Alles lebt!

In der heutigen Welt existieren zwei fundamental unterschiedliche Sichtweisen über diese Welt – das ganze Universum -, in der wir leben:

  1. Es gibt tote Materie und lebende Wesen.
  2. Alles lebt.

Die zweite Sichtweise, dass alles lebt, ist die ältere, während die erste, in der zwischen lebenden Systemen und toten Stoffen unterschieden wird, die heute von der Wissenschaft anerkannte und vielleicht sogar am weitesten verbreitete Sichtweise ist. Die zweite Weltsicht wird heute oftmals in den Bereich des Glaubens verwiesen, oder sogar des Aberglaubens. Viele Wissenschaftler betrachten die Idee, dass alles leben könnte, als Unwissenheit früherer Kulturen oder naiv-religiöse Glaubensvorstellung. Man vermutet stattdessen, dass das Leben irgendwann in der Vergangenheit durch eine bestimmte Zusammensetzung verschiedener toter Stoffe entstanden ist.

Auf der anderen Seite sind die Vertreter der zweiten, älteren Sichtweise der Ansicht, dass in allem, was existiert, die grundsätzliche Lebendigkeit bereits enthalten ist. Allerdings besitzt diese universelle Lebendigkeit unterschiedlich deutliche Ausdrucksformen und ist damit zum Beispiel in der Tierwelt klar als solche erkennbar, während sie in der Welt der sogenannten toten Materie, beinahe überhaupt nicht erkennbar ist.

Ein persischer Sufi-Meister namens ar-Rumi fasste diese Vorstellung einst mit wenigen Worten zusammen:

Leben
Es schläft im Mineral,
träumt in der Pflanze,
erwacht im Tier
und beginnt sich selbst im Menschen zu erkennen.

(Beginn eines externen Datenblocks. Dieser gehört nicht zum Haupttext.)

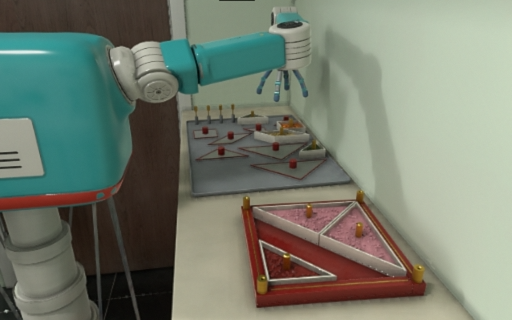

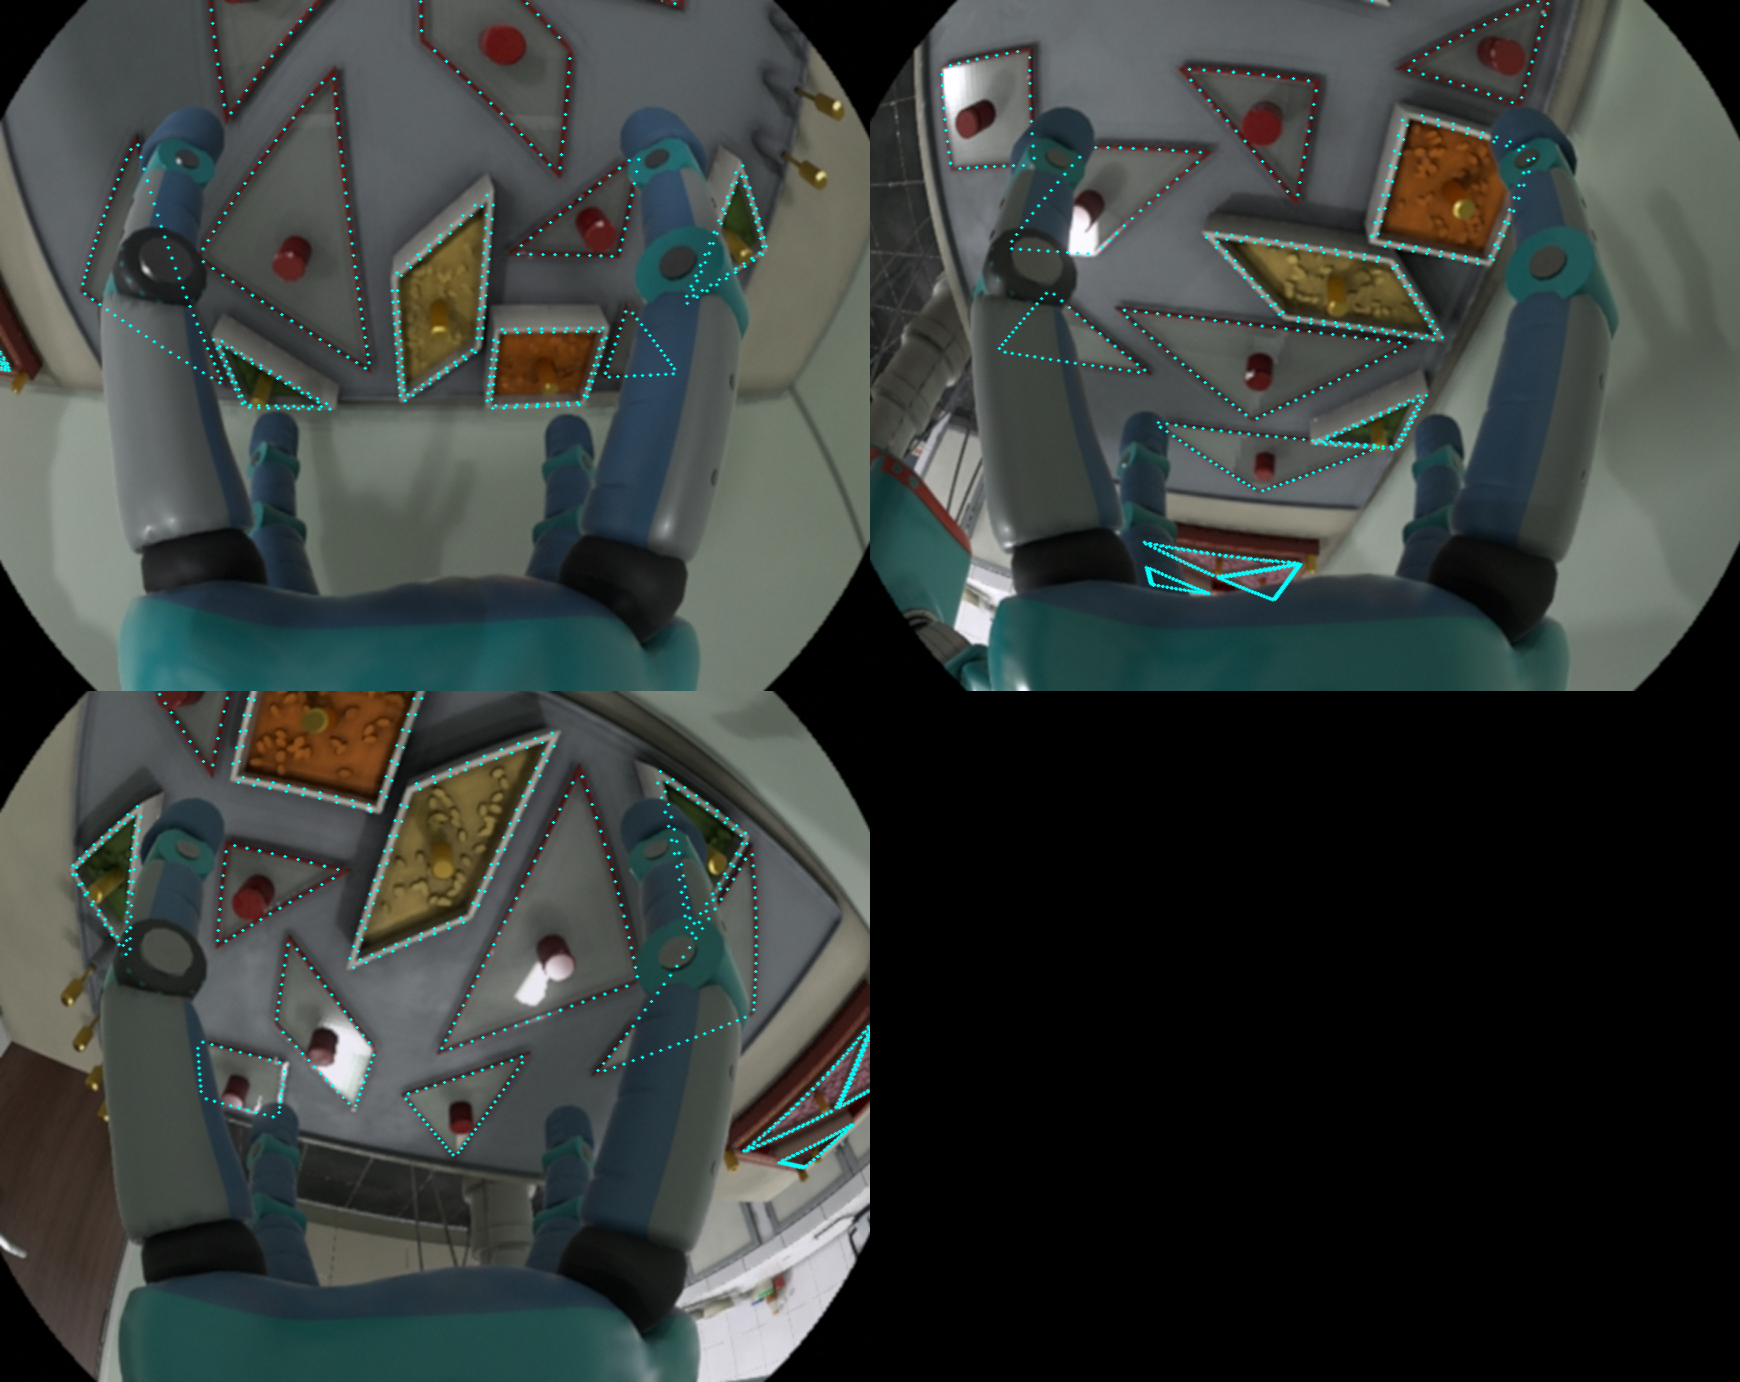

Es gibt einige Menschen, die selbst Pflanzen nicht als lebendes Wesen anerkennen. Andere erklären hingegen, sie spüren das Leben auch in Steinen. Und wieder andere stehen unschlüssig dazwischen und sind sich nicht sicher, welche dieser beiden fundamental unterschiedlich Vorstellungen sie glauben sollten. Intuitiv tendiert das eigene Gefühl vielleicht eher zu der Vorstellung, dass alles lebt, doch andererseits hat die moderne Wissenschaft viele sachlich bedeutsame Argumente auf ihrer Seite.

Zumindest glauben das viele Menschen. Bei genauerer Betrachtung zeigt sich jedoch sehr schnell, dass die Trennlinie zwischen toter Materie und Lebenden Wesen völlig willkürlich gezogen wurde und nichts mit der Wirklichkeit zu hat.

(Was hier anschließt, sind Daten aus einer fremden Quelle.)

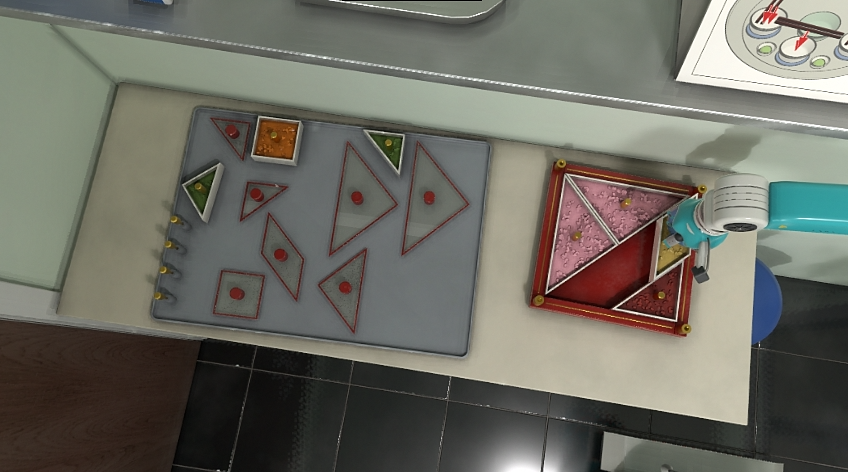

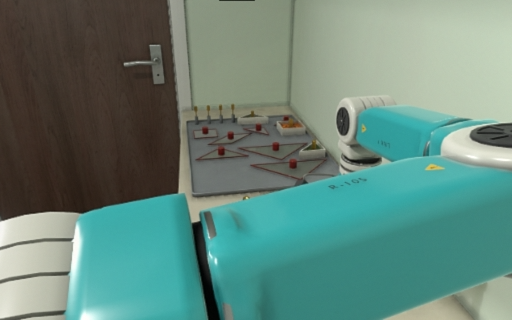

In einem Buch über Jnana Yoga widmet sich der Autor Ramacharaka eben dieser Frage, wo genau die Trennlinie zwischen toter Materie und lebenden Wesen zu ziehen ist, auf sehr systematische und überzeugende Weise. Im zweiten Kapitel dieses Buches stellt er die Behauptung, dass alles lebt, auf die Probe. Er untersucht alle Ebenen des Existierenden nach Hinweisen darauf, ob es dort irgendetwas geben könnte, dass kein Anzeichen von Leben in sich trägt – angefangen bei den einfachsten einzelligen Lebensformen, über die Kristalle, Mineralien und Metalle, bis hin zu den Atomen. Und tatsächlich finden sich überall mehr Hinweise auf Lebendigkeit statt auf Nicht-Lebendigkeit. Nicht im Sinne eines Glaubens, sondern nach sachlich-rationalen Kriterien. Wer ergebnisoffen mit dieser Untersuchung beginnt, kommt am Ende nicht um die logische Erkenntnis umhin, dass wirklich alles lebt. Nicht als Spekulation, Glaubensdogma oder rein gefühlsmäßig, sondern als zwangsläufige Schlussfolgerung des Verstands!